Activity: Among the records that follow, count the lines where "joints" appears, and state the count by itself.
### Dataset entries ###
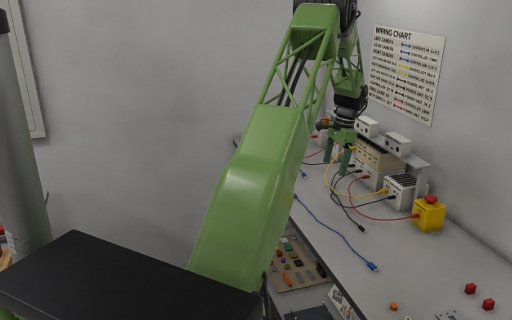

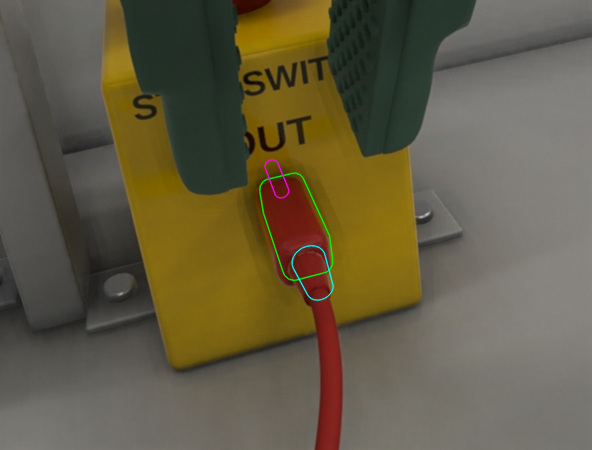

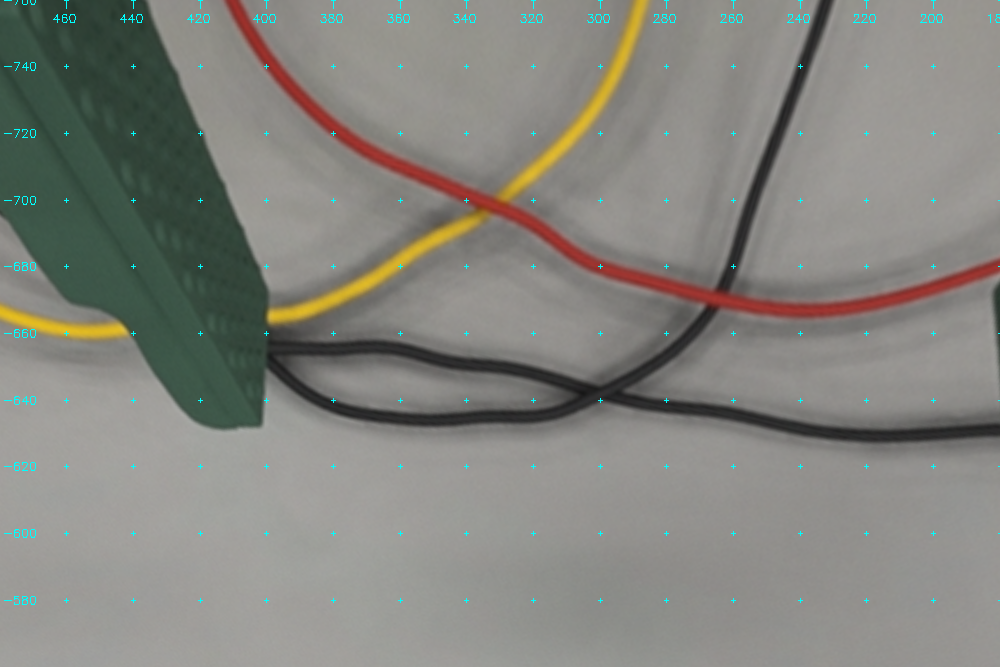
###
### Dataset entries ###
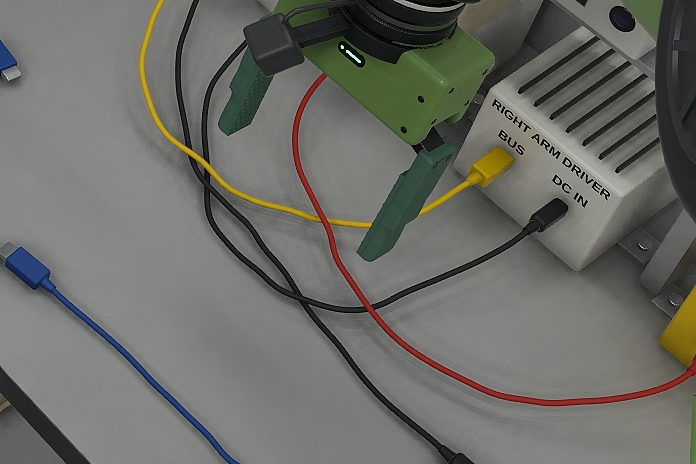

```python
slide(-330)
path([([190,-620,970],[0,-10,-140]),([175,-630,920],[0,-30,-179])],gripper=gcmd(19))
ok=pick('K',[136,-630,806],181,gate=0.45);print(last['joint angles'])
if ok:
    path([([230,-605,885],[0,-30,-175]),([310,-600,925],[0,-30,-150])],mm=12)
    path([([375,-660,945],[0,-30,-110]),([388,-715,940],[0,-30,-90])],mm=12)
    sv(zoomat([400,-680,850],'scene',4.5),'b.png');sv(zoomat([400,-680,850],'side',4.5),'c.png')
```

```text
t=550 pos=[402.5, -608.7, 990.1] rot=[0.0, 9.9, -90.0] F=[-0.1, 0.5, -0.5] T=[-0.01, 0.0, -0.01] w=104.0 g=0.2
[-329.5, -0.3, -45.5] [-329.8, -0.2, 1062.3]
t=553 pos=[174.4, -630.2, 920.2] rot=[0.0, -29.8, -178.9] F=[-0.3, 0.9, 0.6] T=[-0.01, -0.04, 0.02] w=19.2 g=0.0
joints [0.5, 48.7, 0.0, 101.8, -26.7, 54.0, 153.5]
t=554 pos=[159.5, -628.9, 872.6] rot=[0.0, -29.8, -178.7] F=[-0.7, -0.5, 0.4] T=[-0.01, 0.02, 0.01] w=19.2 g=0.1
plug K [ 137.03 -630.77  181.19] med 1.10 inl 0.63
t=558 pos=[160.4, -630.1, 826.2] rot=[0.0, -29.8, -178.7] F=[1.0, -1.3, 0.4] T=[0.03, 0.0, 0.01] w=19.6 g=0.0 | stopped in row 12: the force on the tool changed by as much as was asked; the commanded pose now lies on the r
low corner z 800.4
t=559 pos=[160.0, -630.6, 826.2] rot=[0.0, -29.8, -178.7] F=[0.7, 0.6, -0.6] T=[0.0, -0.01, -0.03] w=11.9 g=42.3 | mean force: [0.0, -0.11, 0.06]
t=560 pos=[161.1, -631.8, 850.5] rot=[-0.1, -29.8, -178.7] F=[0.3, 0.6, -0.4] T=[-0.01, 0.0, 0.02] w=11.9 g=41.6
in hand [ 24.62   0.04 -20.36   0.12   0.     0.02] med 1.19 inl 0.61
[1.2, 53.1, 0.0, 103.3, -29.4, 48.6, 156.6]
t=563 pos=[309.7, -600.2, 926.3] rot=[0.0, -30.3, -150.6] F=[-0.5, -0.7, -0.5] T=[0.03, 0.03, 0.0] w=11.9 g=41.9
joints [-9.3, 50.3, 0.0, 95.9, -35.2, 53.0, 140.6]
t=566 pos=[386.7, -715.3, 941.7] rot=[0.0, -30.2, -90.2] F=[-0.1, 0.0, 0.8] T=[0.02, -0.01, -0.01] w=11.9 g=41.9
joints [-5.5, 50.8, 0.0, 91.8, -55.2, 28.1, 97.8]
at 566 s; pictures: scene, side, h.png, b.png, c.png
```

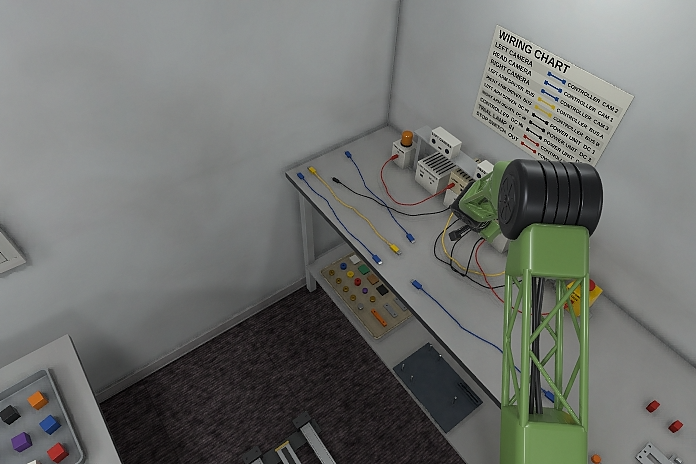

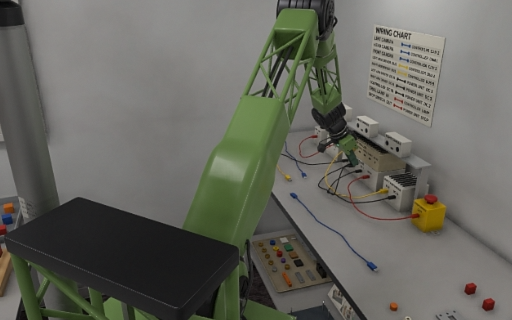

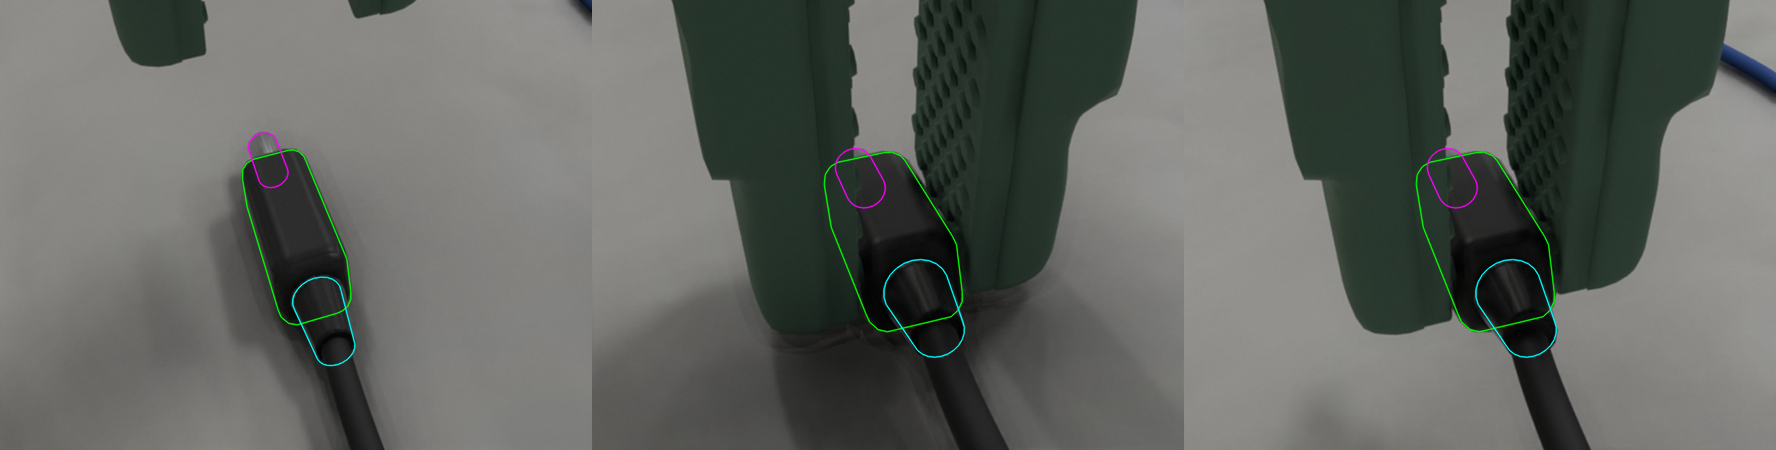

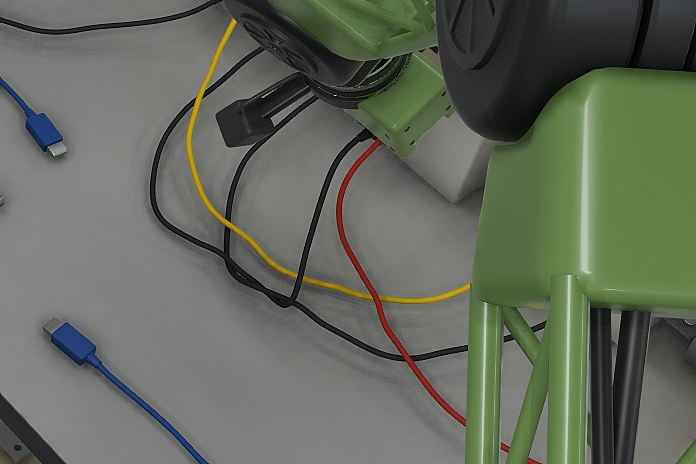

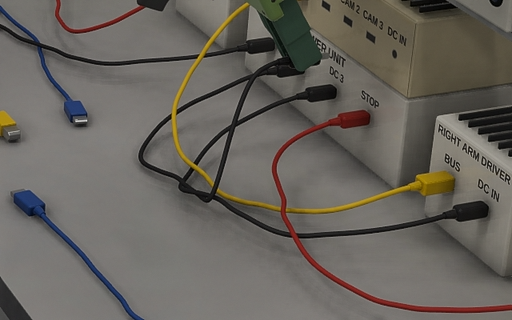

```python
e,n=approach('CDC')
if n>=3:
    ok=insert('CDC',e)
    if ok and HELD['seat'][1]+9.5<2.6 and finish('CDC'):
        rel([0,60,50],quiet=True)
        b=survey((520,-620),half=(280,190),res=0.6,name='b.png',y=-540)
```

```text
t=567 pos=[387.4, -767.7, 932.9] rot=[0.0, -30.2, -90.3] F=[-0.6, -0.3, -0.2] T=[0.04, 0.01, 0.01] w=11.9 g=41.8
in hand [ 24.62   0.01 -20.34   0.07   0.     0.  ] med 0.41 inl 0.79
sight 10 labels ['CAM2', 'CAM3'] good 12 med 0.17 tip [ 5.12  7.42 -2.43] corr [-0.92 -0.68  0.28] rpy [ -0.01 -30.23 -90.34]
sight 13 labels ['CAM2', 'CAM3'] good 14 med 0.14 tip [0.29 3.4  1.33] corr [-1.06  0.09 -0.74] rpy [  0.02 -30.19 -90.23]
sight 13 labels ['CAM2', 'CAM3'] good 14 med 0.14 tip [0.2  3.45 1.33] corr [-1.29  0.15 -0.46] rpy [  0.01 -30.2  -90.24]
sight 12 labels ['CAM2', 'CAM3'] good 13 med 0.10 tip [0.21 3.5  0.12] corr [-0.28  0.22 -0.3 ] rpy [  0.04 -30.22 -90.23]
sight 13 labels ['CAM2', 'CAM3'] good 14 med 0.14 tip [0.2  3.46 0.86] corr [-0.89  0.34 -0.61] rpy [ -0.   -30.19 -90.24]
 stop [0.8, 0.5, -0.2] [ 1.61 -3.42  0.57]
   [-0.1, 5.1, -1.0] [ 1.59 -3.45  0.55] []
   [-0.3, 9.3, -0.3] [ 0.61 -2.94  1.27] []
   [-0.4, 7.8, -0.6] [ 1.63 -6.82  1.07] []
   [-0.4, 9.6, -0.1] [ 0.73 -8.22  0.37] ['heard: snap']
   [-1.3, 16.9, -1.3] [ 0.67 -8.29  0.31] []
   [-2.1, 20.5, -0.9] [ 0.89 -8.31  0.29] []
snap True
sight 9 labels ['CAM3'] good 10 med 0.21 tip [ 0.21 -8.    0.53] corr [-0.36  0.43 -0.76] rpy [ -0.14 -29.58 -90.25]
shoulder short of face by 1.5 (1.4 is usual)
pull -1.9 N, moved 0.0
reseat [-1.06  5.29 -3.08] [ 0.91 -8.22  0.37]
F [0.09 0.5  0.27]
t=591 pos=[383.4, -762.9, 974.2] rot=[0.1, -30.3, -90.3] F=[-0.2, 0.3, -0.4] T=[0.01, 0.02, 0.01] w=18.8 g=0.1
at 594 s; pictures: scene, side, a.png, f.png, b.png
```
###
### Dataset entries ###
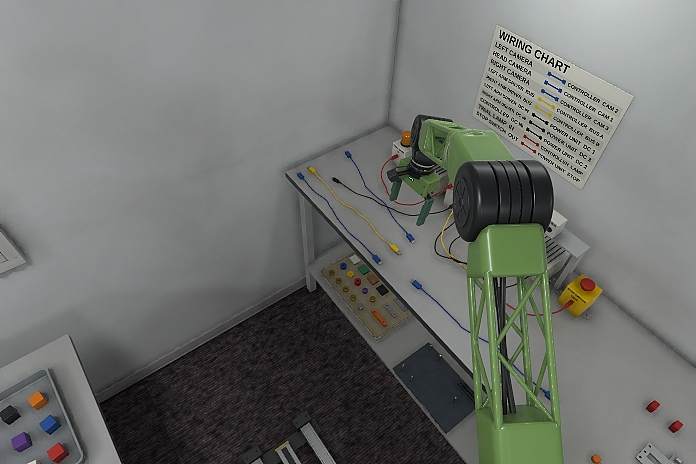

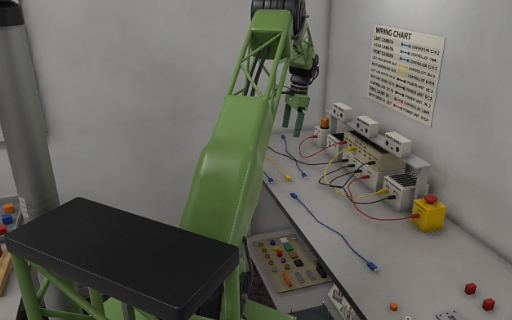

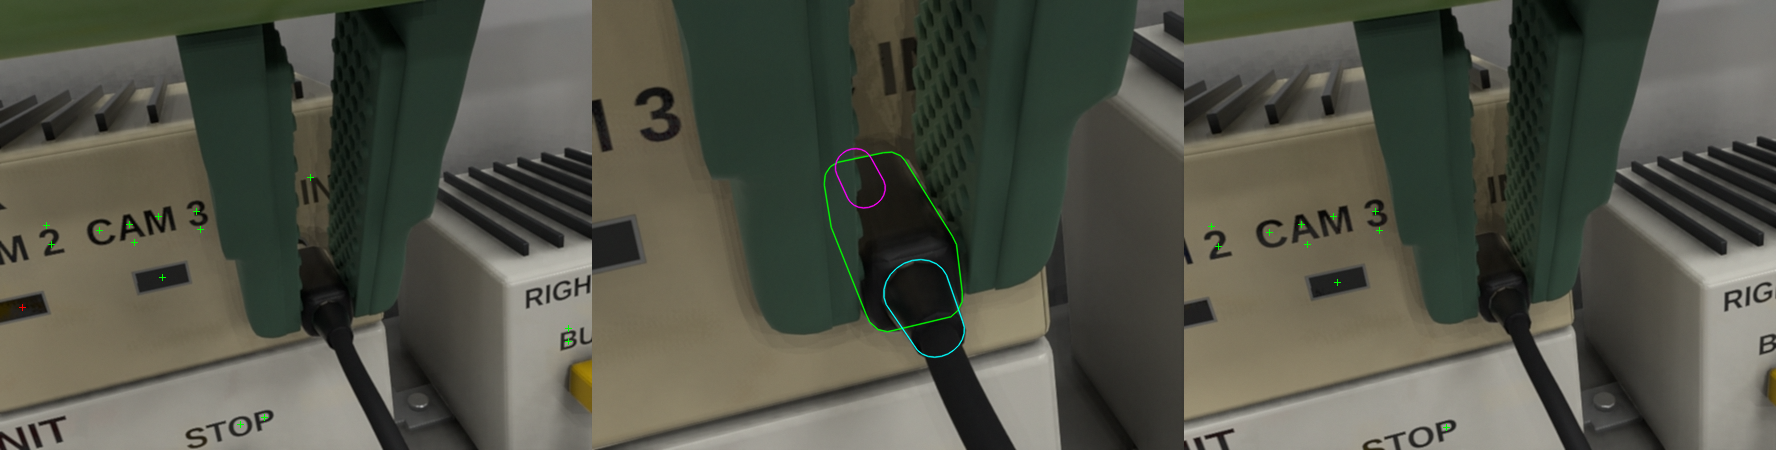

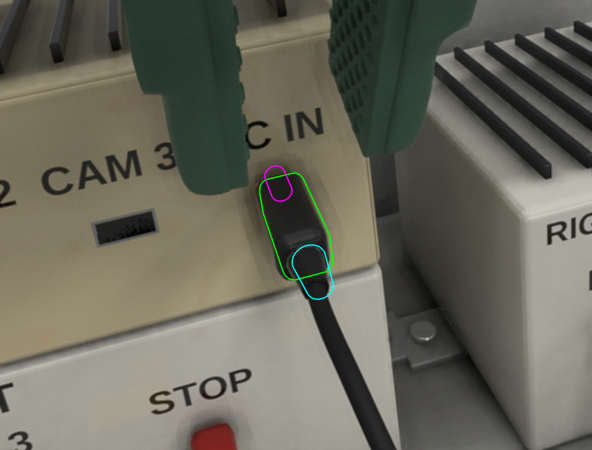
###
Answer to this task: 3